Войска Ноимова отца стояли у северной границы провинции, на низком берегу Гюйша, величайшей из рек Велады-Бортен. Он берет начало из сотни ручьев, стекающих с восточного склона Гюйшен на севере Западной Саллы, у подножия гор они сливаются в один бурный поток, несущийся через гранитное ущелье с шестью ступенчатыми порогами. Вырвавшись на равнину, Гюйш уже медленнее несет свои воды на северо-восток, к морю, делается все шире и наконец впадает в океан дельтой из восьми устьев. На западе он служит границей между Саллой и Гленом, а восточная его часть отделяет Глен от Крелла.
На всей этой великой реке нет ни одного моста – какая, казалось бы, нужда защищать берега против вторжения с той стороны? Но гленцы уже не раз в нашей истории переплывали Гюйш на лодках, и мы не раз таким же манером вторгались в Глен, точно так же обстоит дело на границе между Гленом и Креллом. Поэтому вдоль всего Гюйша расположены укрепления, и генералы наподобие Луинна Кондорита всю свою жизнь вглядываются в туман, ожидая увидеть врага.

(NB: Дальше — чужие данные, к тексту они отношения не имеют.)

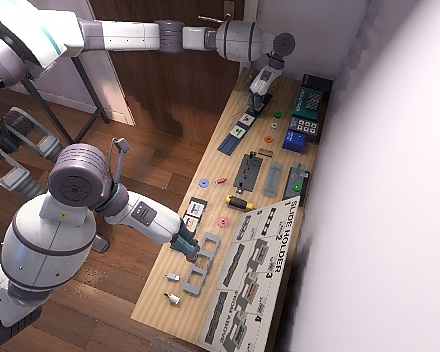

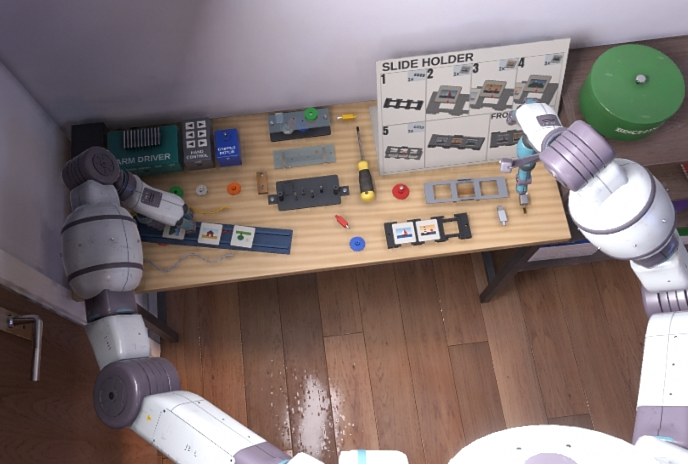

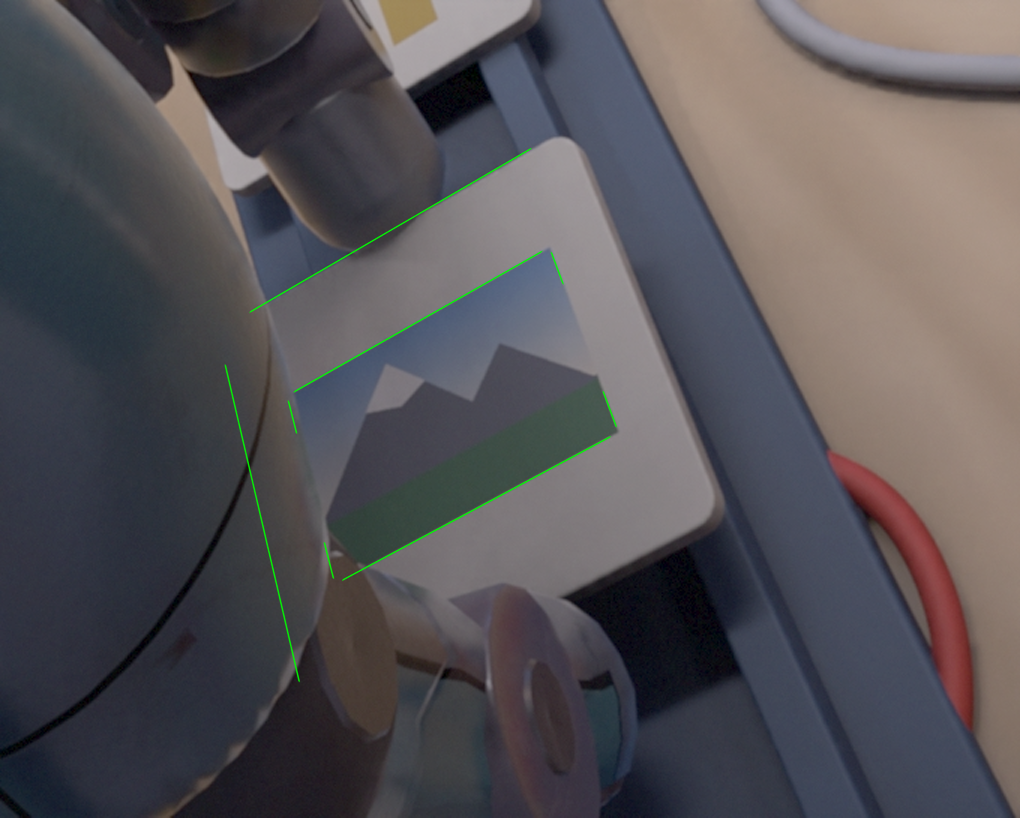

В военном лагере я пробыл недолго. Генерал мало походил на Ноима: он был человек грузный, и лицо его, изъеденное временем и напрасными ожиданиями, напоминало рельефную карту Северной Саллы. За пятнадцать лет на охраняемой им границе не случилось ни одной крупной стычки, и боевой пыл в нем заметно угас. Говорил он мало, да и то все больше ворчал, хмурился постоянно, посреди беседы уходил глубоко в себя. Думал он тогда, видимо, о войне, мечтая, чтобы вся река покрылась гленскими десантными кораблями. А поскольку на том берегу стоят такие же командиры, остается лишь удивляться, что они не нарушают границу из одной только скуки каждые несколько лет и не втягивают обе провинции в бессмысленную войну.

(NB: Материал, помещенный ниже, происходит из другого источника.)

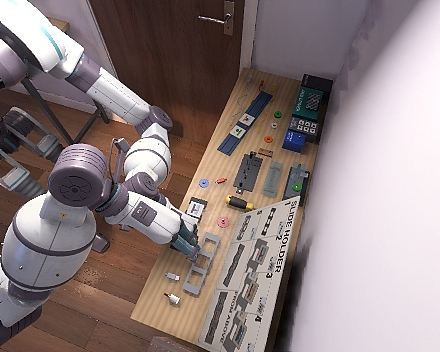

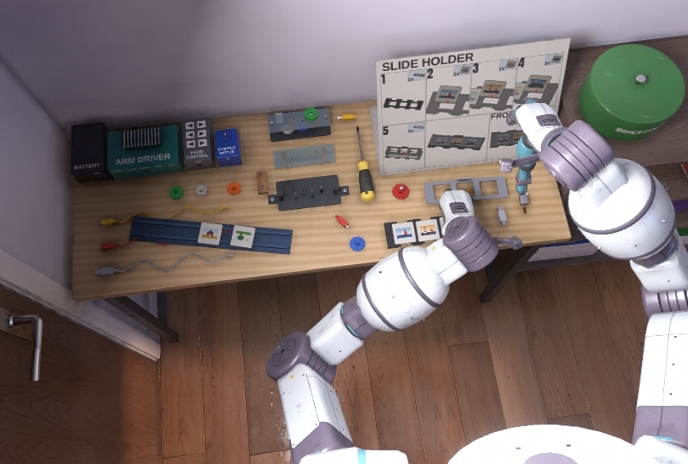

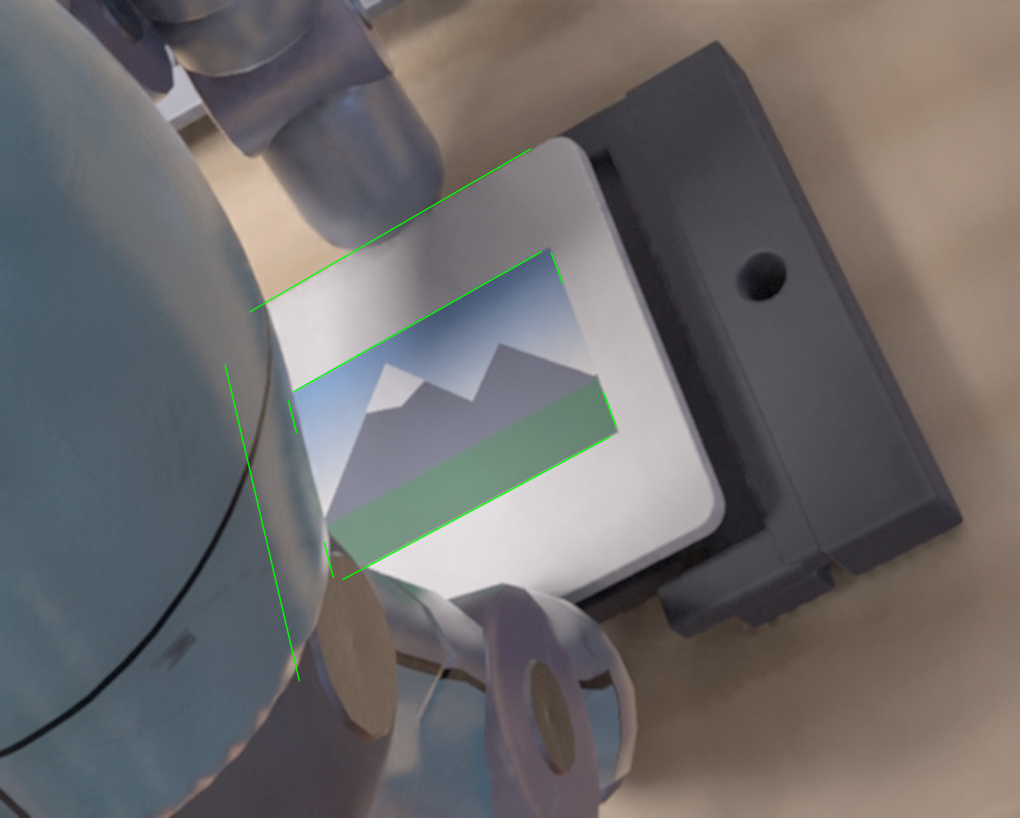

Скучали мы там нестерпимо. Сыновний долг обязывал Ноима навещать отца, но сказать друг другу им было нечего, а для меня генерал был и вовсе чужим. Я сказал Стиррону, что останусь в расположении войск до первого снега, и сдержал свое слово – но на севере зима, к счастью, приходит рано. На пятый день там уже запорхали белые мухи, и я освободился от обета, который сам на себя взвалил.

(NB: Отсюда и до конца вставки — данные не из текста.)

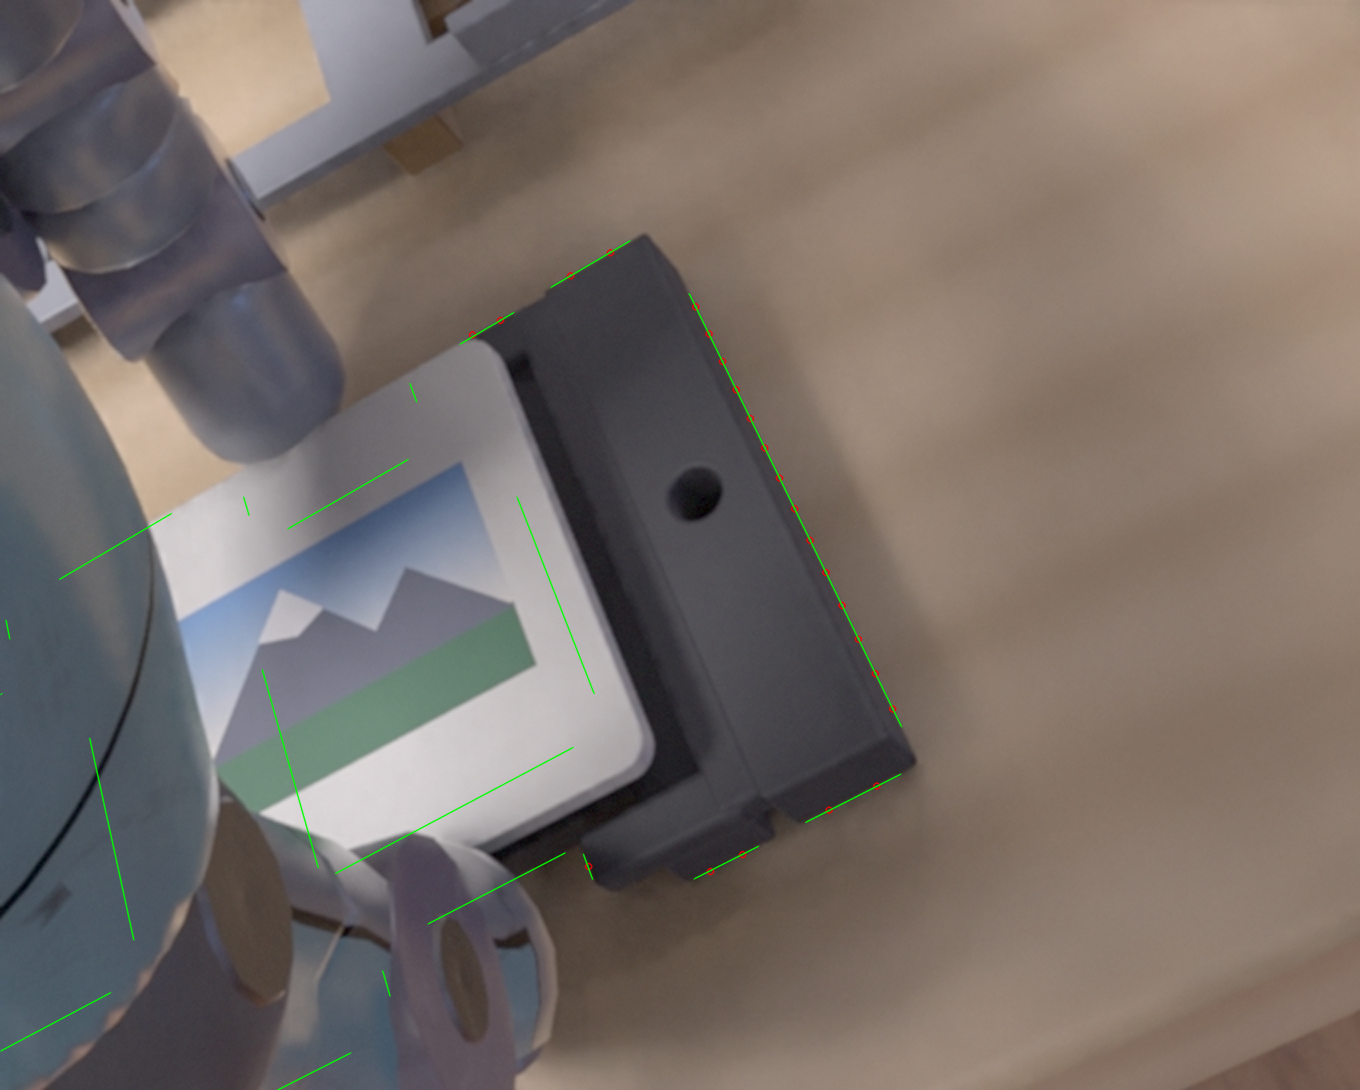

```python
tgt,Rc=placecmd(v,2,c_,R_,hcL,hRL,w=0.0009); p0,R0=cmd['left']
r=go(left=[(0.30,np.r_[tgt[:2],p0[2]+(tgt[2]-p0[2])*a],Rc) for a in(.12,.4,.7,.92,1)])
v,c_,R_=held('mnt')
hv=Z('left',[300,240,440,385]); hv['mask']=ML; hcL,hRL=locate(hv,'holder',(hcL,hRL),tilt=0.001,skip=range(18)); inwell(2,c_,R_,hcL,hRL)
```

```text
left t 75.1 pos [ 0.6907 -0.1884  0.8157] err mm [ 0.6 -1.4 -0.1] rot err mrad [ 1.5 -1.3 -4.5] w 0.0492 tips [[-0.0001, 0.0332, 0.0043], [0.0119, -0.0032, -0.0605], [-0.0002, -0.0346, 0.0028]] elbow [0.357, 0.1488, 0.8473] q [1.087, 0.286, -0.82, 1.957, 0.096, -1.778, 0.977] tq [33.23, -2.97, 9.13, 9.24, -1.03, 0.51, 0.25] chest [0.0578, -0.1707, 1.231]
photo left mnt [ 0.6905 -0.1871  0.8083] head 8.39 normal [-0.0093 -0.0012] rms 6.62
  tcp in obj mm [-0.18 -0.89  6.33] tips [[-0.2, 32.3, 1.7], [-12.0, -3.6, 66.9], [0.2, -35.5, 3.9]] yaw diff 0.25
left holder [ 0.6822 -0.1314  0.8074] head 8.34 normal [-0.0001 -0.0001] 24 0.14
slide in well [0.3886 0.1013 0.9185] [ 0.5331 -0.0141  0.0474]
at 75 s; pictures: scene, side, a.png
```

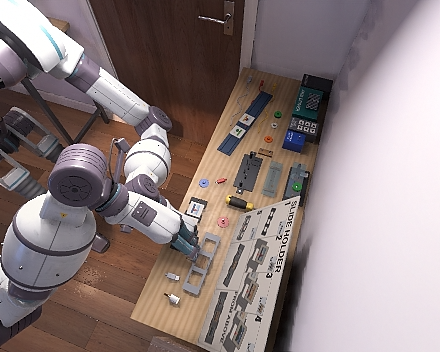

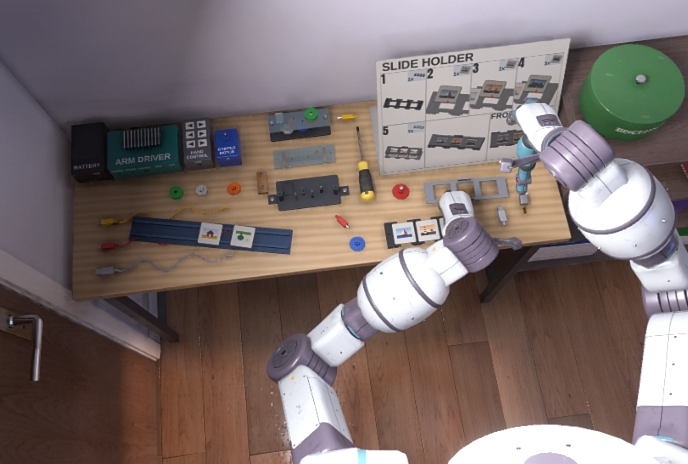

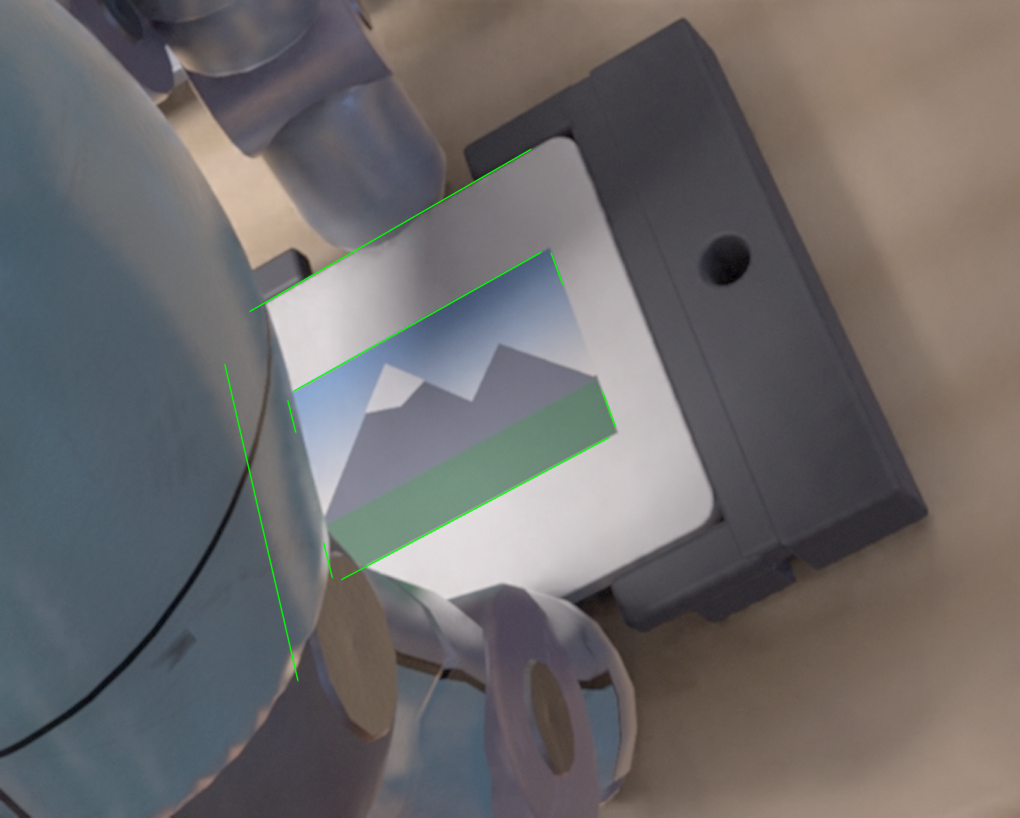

В мирное время между Саллой и Гленом ходят целых три парома. На сумрачном рассвете Ноим проводил меня к тому, что поближе, и мы обнялись на прощание. Я сказал, что пришлю ему свой гленский адрес, когда тот у меня будет, а он обещал писать обо всем, что творится в Салле, и за Халум присматривать. Мы могли лишь предполагать, когда снова соберемся втроем; может, они приедут ко мне в Глен на будущий год или мы все отправимся погостить в Маннеран. Эти планы мы строили без особой уверенности.
– Не надо бы нам разлучаться, – сказал Ноим.
– Без разлук и встреч не бывает, – весело отозвался я.